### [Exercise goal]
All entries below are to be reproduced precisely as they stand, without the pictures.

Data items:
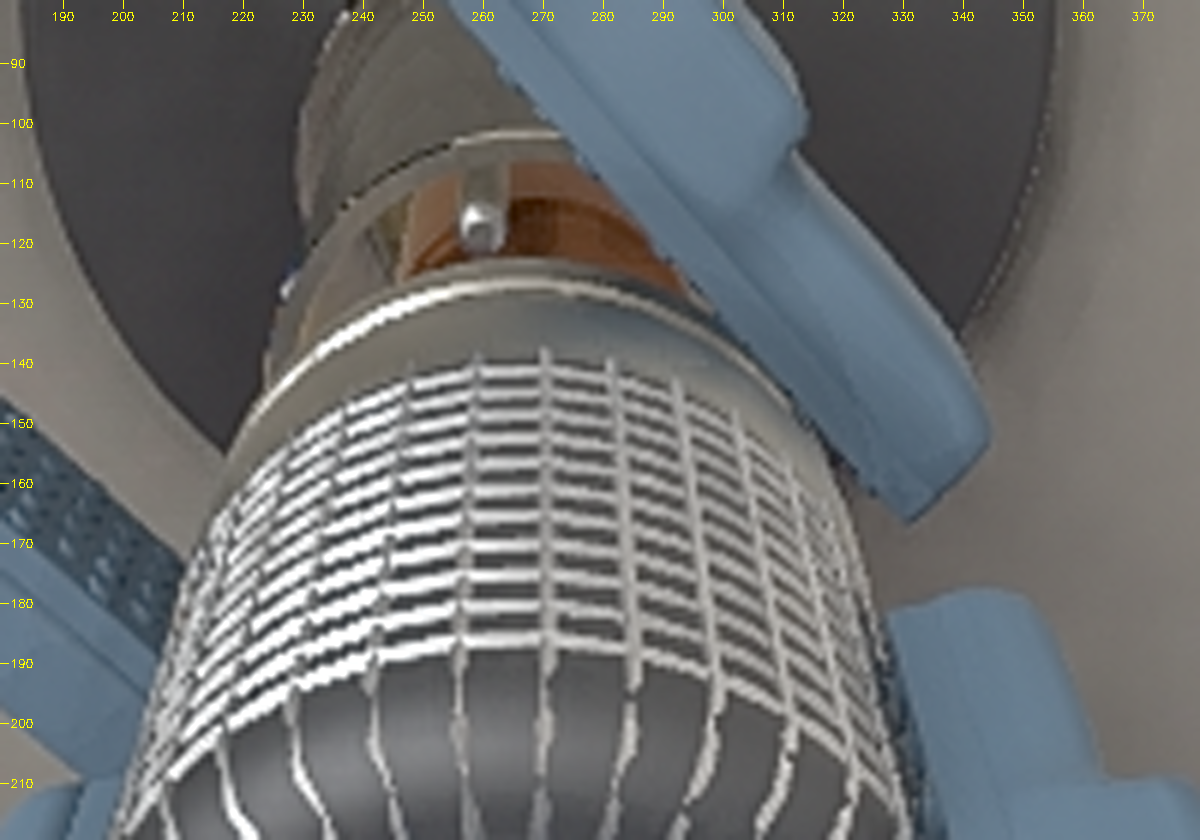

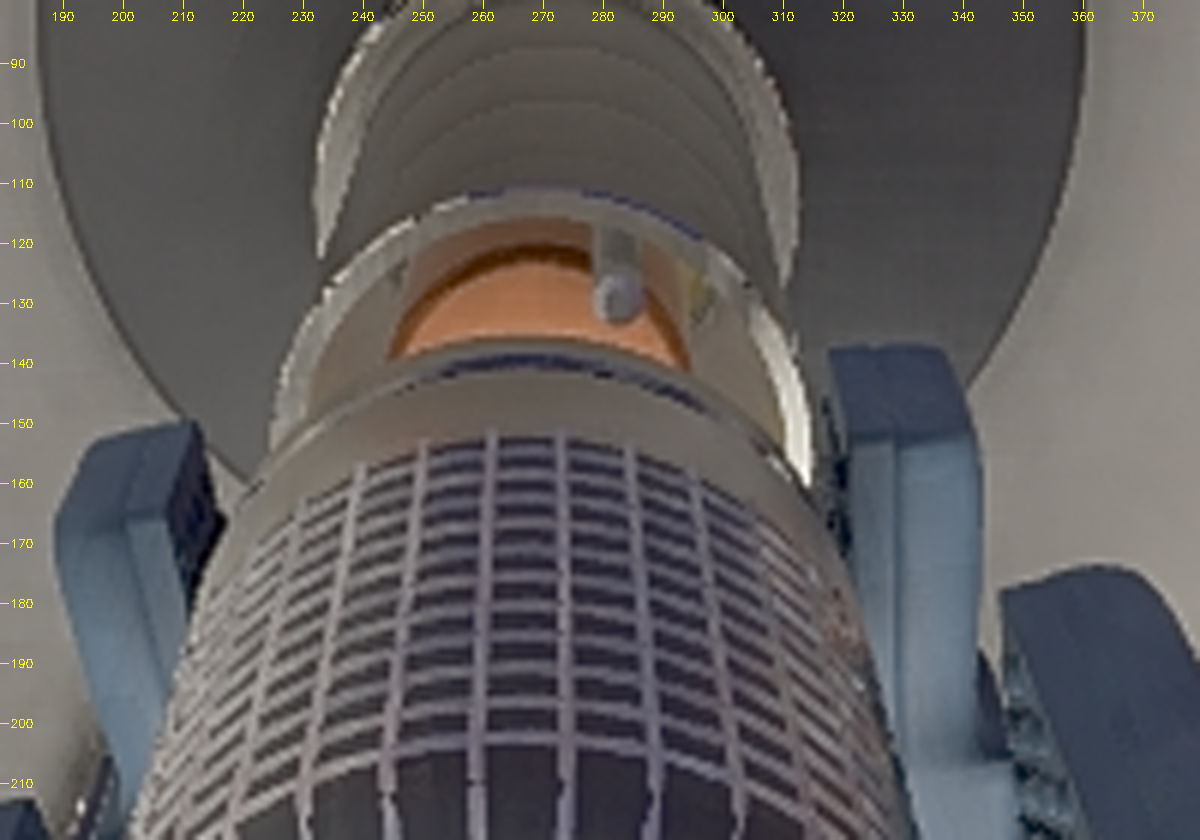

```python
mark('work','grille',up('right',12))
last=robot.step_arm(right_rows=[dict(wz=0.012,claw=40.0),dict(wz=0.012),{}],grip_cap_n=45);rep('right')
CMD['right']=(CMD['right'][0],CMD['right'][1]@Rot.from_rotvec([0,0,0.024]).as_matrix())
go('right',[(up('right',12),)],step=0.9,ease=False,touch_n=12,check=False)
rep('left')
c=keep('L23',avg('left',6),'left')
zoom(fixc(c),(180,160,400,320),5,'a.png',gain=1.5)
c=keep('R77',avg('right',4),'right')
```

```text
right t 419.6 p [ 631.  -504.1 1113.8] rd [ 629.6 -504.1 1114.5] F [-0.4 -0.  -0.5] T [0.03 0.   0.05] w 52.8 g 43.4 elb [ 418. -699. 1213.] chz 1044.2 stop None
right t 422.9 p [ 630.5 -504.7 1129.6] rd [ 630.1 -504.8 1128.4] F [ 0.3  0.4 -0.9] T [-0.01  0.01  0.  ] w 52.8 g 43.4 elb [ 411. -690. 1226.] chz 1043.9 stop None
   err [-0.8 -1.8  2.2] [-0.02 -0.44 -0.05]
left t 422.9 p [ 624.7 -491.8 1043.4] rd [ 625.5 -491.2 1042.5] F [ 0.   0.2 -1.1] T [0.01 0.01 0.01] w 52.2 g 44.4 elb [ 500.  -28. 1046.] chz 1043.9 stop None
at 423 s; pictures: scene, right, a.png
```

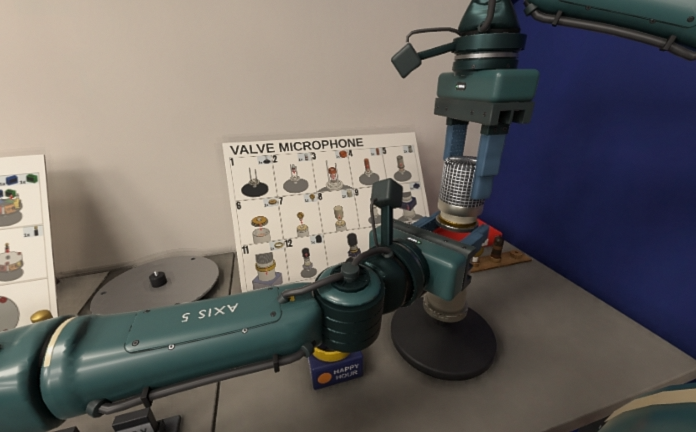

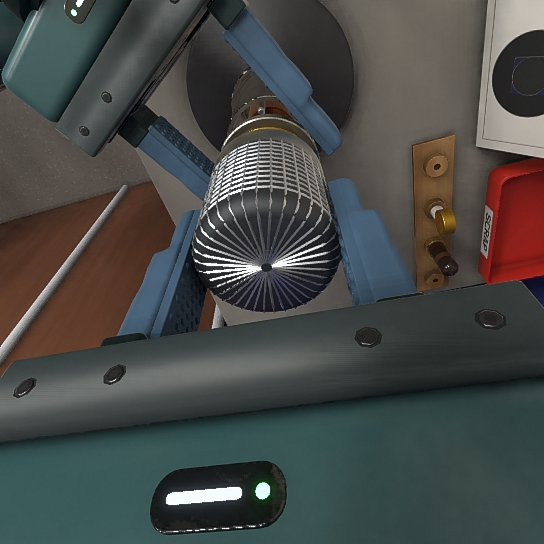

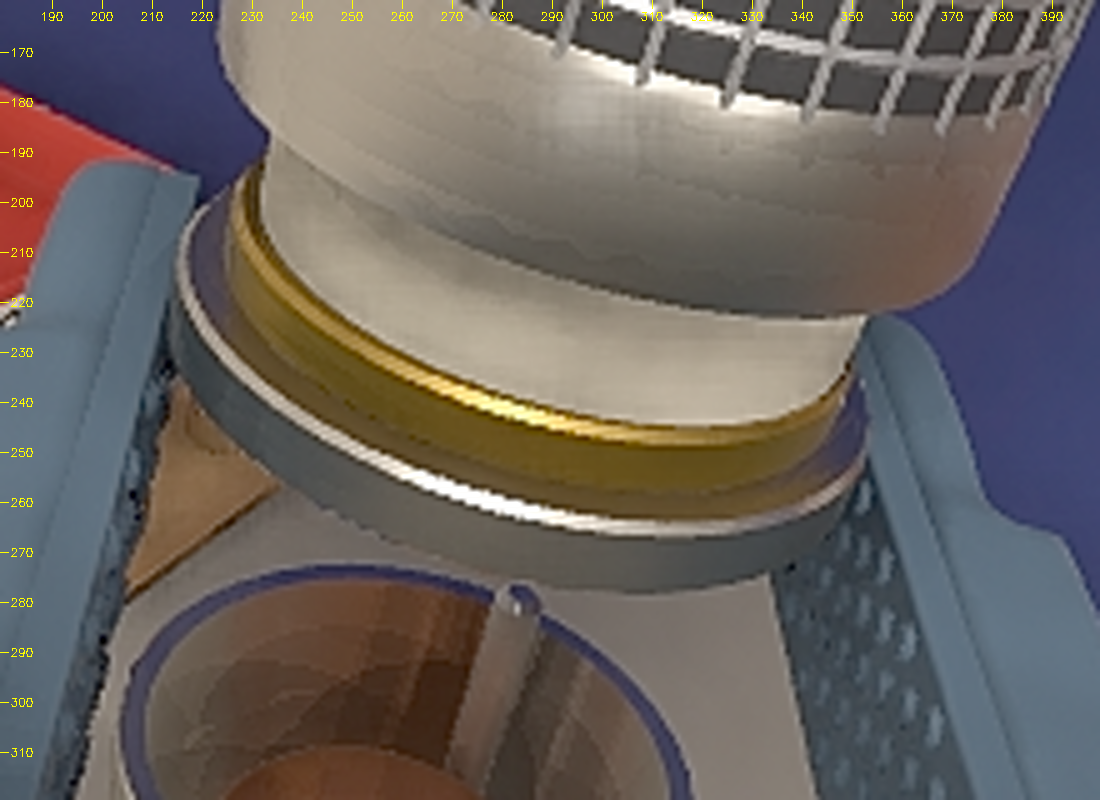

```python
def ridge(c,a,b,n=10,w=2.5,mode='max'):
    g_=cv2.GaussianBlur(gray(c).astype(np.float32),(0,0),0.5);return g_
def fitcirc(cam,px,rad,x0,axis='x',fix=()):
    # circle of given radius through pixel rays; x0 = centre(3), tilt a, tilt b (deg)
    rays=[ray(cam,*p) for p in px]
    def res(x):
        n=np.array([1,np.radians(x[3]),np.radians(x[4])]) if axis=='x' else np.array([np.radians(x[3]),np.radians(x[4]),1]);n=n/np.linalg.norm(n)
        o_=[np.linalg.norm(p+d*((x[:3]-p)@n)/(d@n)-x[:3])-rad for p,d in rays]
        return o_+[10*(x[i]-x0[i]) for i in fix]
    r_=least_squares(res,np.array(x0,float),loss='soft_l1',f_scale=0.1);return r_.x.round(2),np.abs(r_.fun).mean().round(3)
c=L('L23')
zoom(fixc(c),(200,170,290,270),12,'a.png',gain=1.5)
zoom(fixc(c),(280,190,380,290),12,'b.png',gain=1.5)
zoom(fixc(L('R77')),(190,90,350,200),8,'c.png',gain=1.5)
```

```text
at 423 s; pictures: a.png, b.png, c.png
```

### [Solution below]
```python
mark('work','grille',up('right',12))
last=robot.step_arm(right_rows=[dict(wz=0.012,claw=40.0),dict(wz=0.012),{}],grip_cap_n=45);rep('right')
CMD['right']=(CMD['right'][0],CMD['right'][1]@Rot.from_rotvec([0,0,0.024]).as_matrix())
go('right',[(up('right',12),)],step=0.9,ease=False,touch_n=12,check=False)
rep('left')
c=keep('L23',avg('left',6),'left')
zoom(fixc(c),(180,160,400,320),5,'a.png',gain=1.5)
c=keep('R77',avg('right',4),'right')
```

```text
right t 419.6 p [ 631.  -504.1 1113.8] rd [ 629.6 -504.1 1114.5] F [-0.4 -0.  -0.5] T [0.03 0.   0.05] w 52.8 g 43.4 elb [ 418. -699. 1213.] chz 1044.2 stop None
right t 422.9 p [ 630.5 -504.7 1129.6] rd [ 630.1 -504.8 1128.4] F [ 0.3  0.4 -0.9] T [-0.01  0.01  0.  ] w 52.8 g 43.4 elb [ 411. -690. 1226.] chz 1043.9 stop None
   err [-0.8 -1.8  2.2] [-0.02 -0.44 -0.05]
left t 422.9 p [ 624.7 -491.8 1043.4] rd [ 625.5 -491.2 1042.5] F [ 0.   0.2 -1.1] T [0.01 0.01 0.01] w 52.2 g 44.4 elb [ 500.  -28. 1046.] chz 1043.9 stop None
at 423 s; pictures: scene, right, a.png
```




```python
def ridge(c,a,b,n=10,w=2.5,mode='max'):
    g_=cv2.GaussianBlur(gray(c).astype(np.float32),(0,0),0.5);return g_
def fitcirc(cam,px,rad,x0,axis='x',fix=()):
    # circle of given radius through pixel rays; x0 = centre(3), tilt a, tilt b (deg)
    rays=[ray(cam,*p) for p in px]
    def res(x):
        n=np.array([1,np.radians(x[3]),np.radians(x[4])]) if axis=='x' else np.array([np.radians(x[3]),np.radians(x[4]),1]);n=n/np.linalg.norm(n)
        o_=[np.linalg.norm(p+d*((x[:3]-p)@n)/(d@n)-x[:3])-rad for p,d in rays]
        return o_+[10*(x[i]-x0[i]) for i in fix]
    r_=least_squares(res,np.array(x0,float),loss='soft_l1',f_scale=0.1);return r_.x.round(2),np.abs(r_.fun).mean().round(3)
c=L('L23')
zoom(fixc(c),(200,170,290,270),12,'a.png',gain=1.5)
zoom(fixc(c),(280,190,380,290),12,'b.png',gain=1.5)
zoom(fixc(L('R77')),(190,90,350,200),8,'c.png',gain=1.5)
```

```text
at 423 s; pictures: a.png, b.png, c.png
```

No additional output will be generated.